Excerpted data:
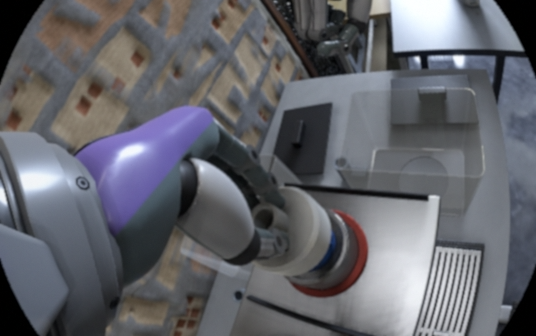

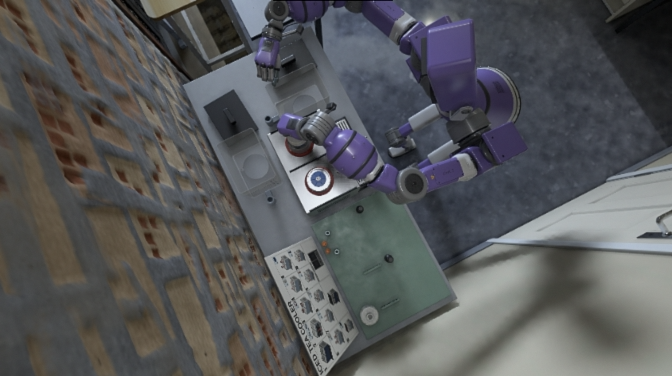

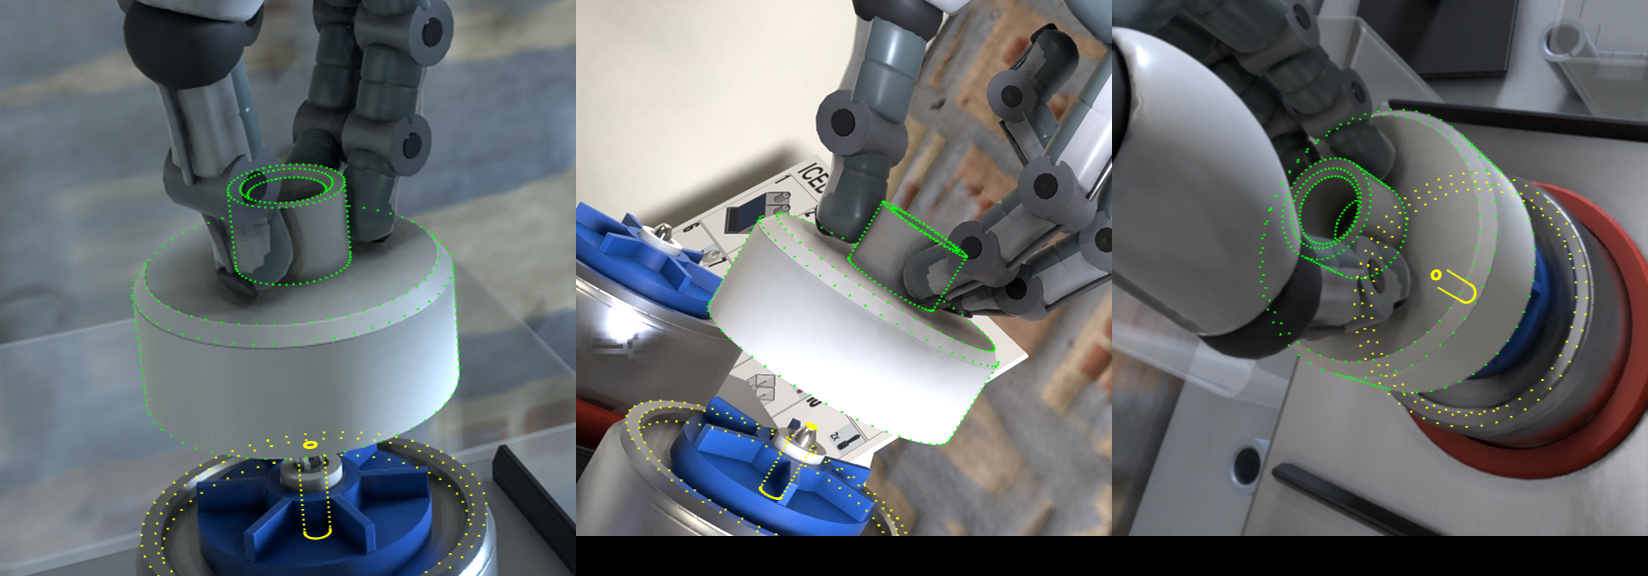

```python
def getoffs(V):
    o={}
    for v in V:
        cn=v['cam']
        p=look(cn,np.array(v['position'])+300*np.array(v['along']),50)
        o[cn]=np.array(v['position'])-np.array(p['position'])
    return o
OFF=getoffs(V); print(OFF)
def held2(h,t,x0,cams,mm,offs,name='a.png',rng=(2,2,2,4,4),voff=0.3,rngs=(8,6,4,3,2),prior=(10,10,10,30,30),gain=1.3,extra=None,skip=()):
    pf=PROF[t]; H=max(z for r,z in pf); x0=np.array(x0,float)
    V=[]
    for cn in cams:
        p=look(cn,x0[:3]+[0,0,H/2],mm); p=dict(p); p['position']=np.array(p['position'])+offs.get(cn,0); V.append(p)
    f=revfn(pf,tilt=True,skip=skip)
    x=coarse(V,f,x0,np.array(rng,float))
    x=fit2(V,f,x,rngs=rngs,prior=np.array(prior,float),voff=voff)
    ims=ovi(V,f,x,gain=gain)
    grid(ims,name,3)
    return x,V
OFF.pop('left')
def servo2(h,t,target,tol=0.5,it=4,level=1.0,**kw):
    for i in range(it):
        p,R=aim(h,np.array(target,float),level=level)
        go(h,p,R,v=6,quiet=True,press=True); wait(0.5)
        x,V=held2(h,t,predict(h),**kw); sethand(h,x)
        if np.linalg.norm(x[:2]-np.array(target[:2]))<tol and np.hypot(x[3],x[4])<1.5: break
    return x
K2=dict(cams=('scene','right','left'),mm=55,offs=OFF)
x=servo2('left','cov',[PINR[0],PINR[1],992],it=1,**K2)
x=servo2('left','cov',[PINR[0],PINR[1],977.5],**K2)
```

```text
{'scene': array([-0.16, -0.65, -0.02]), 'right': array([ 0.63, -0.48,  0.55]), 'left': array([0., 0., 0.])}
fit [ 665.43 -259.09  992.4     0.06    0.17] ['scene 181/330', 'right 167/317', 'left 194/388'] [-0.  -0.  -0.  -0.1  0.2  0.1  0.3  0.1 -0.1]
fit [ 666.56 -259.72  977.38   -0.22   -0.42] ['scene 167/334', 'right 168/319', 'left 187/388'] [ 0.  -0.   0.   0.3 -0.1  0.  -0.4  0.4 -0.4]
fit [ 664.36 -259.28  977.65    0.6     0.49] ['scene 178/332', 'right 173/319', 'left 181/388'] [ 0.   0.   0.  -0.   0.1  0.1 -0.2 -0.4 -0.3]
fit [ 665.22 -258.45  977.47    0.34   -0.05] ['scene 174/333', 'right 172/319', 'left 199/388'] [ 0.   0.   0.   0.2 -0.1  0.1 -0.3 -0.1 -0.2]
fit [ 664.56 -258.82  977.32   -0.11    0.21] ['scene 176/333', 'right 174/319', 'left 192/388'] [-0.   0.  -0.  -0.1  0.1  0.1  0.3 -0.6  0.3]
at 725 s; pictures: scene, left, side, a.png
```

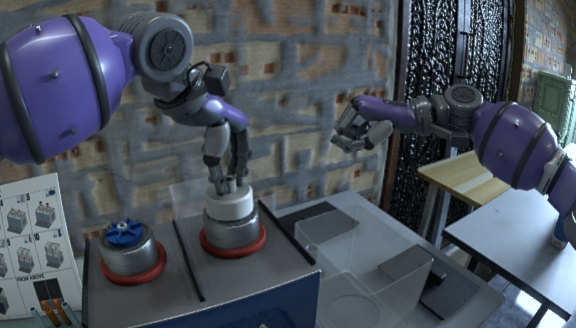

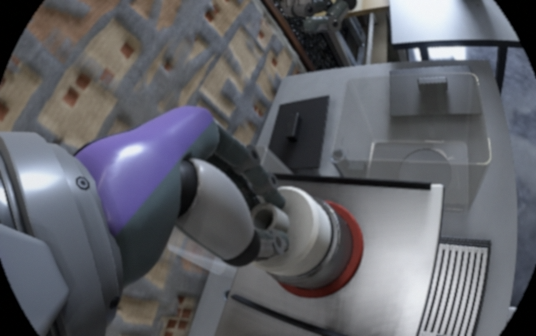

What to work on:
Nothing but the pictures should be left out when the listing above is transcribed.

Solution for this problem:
```python
def getoffs(V):
    o={}
    for v in V:
        cn=v['cam']
        p=look(cn,np.array(v['position'])+300*np.array(v['along']),50)
        o[cn]=np.array(v['position'])-np.array(p['position'])
    return o
OFF=getoffs(V); print(OFF)
def held2(h,t,x0,cams,mm,offs,name='a.png',rng=(2,2,2,4,4),voff=0.3,rngs=(8,6,4,3,2),prior=(10,10,10,30,30),gain=1.3,extra=None,skip=()):
    pf=PROF[t]; H=max(z for r,z in pf); x0=np.array(x0,float)
    V=[]
    for cn in cams:
        p=look(cn,x0[:3]+[0,0,H/2],mm); p=dict(p); p['position']=np.array(p['position'])+offs.get(cn,0); V.append(p)
    f=revfn(pf,tilt=True,skip=skip)
    x=coarse(V,f,x0,np.array(rng,float))
    x=fit2(V,f,x,rngs=rngs,prior=np.array(prior,float),voff=voff)
    ims=ovi(V,f,x,gain=gain)
    grid(ims,name,3)
    return x,V
OFF.pop('left')
def servo2(h,t,target,tol=0.5,it=4,level=1.0,**kw):
    for i in range(it):
        p,R=aim(h,np.array(target,float),level=level)
        go(h,p,R,v=6,quiet=True,press=True); wait(0.5)
        x,V=held2(h,t,predict(h),**kw); sethand(h,x)
        if np.linalg.norm(x[:2]-np.array(target[:2]))<tol and np.hypot(x[3],x[4])<1.5: break
    return x
K2=dict(cams=('scene','right','left'),mm=55,offs=OFF)
x=servo2('left','cov',[PINR[0],PINR[1],992],it=1,**K2)
x=servo2('left','cov',[PINR[0],PINR[1],977.5],**K2)
```

```text
{'scene': array([-0.16, -0.65, -0.02]), 'right': array([ 0.63, -0.48,  0.55]), 'left': array([0., 0., 0.])}
fit [ 665.43 -259.09  992.4     0.06    0.17] ['scene 181/330', 'right 167/317', 'left 194/388'] [-0.  -0.  -0.  -0.1  0.2  0.1  0.3  0.1 -0.1]
fit [ 666.56 -259.72  977.38   -0.22   -0.42] ['scene 167/334', 'right 168/319', 'left 187/388'] [ 0.  -0.   0.   0.3 -0.1  0.  -0.4  0.4 -0.4]
fit [ 664.36 -259.28  977.65    0.6     0.49] ['scene 178/332', 'right 173/319', 'left 181/388'] [ 0.   0.   0.  -0.   0.1  0.1 -0.2 -0.4 -0.3]
fit [ 665.22 -258.45  977.47    0.34   -0.05] ['scene 174/333', 'right 172/319', 'left 199/388'] [ 0.   0.   0.   0.2 -0.1  0.1 -0.3 -0.1 -0.2]
fit [ 664.56 -258.82  977.32   -0.11    0.21] ['scene 176/333', 'right 174/319', 'left 192/388'] [-0.   0.  -0.  -0.1  0.1  0.1  0.3 -0.6  0.3]
at 725 s; pictures: scene, left, side, a.png
```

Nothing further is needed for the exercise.